Now I'll say something controversial: I somewhat miss the algorithm. What it was good for -- for me -- was pointing me to what I might have missed while I was gone. I do believe that one of the values that will be offered in a federated, open ecosystem will be recommendation services: ones that we seek and control and that provide value to us as users. See this provocative discussion from experience:
social.lot23.com/@jon/10937225

@jeffjarvis That's a very fair comment and I hope we can have a reasoned discussion about it. Part of my frustration with Twitter was that they FORCED the algorithm on you. In addition, I'll add that it didn't work that well fo me (sample size of 1, etc etc)

If Mastodon could have a transparent yet optional 'show me the good stuff' option, I agree, that would be very helpful.

More importantly, it's not heresy to talk about it.

@scottjenson @jeffjarvis Also if you're running your own instance you can afford to deploy staggering amounts of CPU power. Like, you could plausibly run GPT-NeoX-20B on your own dual-GPU rig to try to guess which Fediverse posts you'd be most interested in seeing.

The NSA can do this with Twitter, but you're not allowed to.

@radehi @jeffjarvis How about we walk a bit before we start sprinting? Honestly a ranked list based on something ridiculously simple, e.g. some combination of boosts and likes, would go a long way.

The same thing applies to following hashtags by the way. It would be helpful if this sorting wasn't buried only in the home feed but something we could summon for any column view (in the advanced UI at least)

@scottjenson @radehi Actually, that gets close to "trending" and the mass-media view of scale. I'd prefer something that is, yes, more complicated: Here's the people you, Scott, seem to interact with most because you care about them and they had things to say when you were away....

@jeffjarvis @radehi do you think you could put it a bit more precisely? e.g. ,how would this sorting work? For example, I assume you'd start with people you follow (people you care about) and then sort them somehow with the more 'active' ones being at the top.

Follow

@scottjenson @jeffjarvis You could simply do a very easy logistic regression of your own decision of "favorite" or "bookmark" or "reply" against the vectors of boost and favorite of all your follows to get a statistical prediction of how likely you are to favorite (or reply to, etc.) a post.
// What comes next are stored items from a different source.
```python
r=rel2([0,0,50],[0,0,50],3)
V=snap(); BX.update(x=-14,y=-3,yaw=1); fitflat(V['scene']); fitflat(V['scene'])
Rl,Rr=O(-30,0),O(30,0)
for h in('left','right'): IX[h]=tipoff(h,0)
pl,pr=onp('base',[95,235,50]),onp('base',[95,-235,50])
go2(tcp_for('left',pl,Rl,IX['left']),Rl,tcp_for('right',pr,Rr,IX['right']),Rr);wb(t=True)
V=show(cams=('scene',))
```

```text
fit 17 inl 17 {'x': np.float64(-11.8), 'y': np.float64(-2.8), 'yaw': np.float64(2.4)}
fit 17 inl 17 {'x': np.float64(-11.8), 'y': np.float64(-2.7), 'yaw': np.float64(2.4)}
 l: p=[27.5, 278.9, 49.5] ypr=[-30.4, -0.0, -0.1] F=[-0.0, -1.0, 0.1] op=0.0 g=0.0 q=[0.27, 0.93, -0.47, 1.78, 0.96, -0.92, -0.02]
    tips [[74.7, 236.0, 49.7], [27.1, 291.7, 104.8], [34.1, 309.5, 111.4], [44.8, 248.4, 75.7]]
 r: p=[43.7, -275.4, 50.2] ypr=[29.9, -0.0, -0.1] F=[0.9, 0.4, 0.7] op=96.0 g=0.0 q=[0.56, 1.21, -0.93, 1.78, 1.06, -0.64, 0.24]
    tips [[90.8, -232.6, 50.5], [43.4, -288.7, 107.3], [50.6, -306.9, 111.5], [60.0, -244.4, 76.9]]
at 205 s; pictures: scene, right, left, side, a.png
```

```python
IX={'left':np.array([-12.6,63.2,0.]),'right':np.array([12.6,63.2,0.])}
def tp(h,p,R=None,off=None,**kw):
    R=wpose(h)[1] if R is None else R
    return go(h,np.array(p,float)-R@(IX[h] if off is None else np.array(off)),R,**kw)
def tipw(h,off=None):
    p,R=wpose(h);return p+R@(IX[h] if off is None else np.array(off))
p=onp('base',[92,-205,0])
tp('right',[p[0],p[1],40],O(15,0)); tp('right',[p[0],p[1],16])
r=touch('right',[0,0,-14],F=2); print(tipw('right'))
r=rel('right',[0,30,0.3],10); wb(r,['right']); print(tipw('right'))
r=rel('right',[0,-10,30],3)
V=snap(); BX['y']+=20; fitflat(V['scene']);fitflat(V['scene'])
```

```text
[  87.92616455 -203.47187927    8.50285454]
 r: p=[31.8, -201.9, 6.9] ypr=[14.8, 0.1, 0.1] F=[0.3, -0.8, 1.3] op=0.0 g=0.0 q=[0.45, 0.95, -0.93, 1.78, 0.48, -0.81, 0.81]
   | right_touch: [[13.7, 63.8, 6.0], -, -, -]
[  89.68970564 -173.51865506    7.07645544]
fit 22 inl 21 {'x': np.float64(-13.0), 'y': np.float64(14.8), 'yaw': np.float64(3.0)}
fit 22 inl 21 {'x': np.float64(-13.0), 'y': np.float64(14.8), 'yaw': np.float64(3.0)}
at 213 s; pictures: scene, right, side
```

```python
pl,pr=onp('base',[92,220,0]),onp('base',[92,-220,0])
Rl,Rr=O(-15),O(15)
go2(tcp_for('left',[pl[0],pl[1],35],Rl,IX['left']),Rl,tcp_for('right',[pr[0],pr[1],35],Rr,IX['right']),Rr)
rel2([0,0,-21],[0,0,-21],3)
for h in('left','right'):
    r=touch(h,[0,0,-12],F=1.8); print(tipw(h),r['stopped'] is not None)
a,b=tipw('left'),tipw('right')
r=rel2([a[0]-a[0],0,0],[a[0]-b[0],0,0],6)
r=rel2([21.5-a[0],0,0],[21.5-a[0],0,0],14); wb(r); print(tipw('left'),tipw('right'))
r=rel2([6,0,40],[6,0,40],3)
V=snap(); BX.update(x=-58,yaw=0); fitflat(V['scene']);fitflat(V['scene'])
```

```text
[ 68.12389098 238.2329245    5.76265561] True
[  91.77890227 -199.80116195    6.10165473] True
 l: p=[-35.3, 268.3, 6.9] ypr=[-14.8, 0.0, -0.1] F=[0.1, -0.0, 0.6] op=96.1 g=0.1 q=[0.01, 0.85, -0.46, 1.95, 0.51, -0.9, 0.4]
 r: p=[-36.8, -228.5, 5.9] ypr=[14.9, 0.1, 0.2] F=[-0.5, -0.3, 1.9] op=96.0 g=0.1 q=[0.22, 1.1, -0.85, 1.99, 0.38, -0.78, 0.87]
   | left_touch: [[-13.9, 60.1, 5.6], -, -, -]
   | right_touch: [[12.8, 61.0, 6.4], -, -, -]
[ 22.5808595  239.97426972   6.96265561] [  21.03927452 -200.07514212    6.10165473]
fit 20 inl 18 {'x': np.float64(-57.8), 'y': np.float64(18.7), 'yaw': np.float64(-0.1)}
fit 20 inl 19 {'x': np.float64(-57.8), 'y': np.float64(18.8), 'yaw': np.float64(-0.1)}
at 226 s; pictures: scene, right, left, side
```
Let's call that prediction "quality", acknowledging that is a firmly subjective (intersubjective?) kind of quality.

Then need some way to combine that "quality" metric with recency. I'd favor a quality threshold that varies over time to maintain a roughly constant rate of posts selected from the thousands of candidates per day: 5 per day, say, or 50 per day. Maybe only rate a post 48 hours after posting so all the data is in.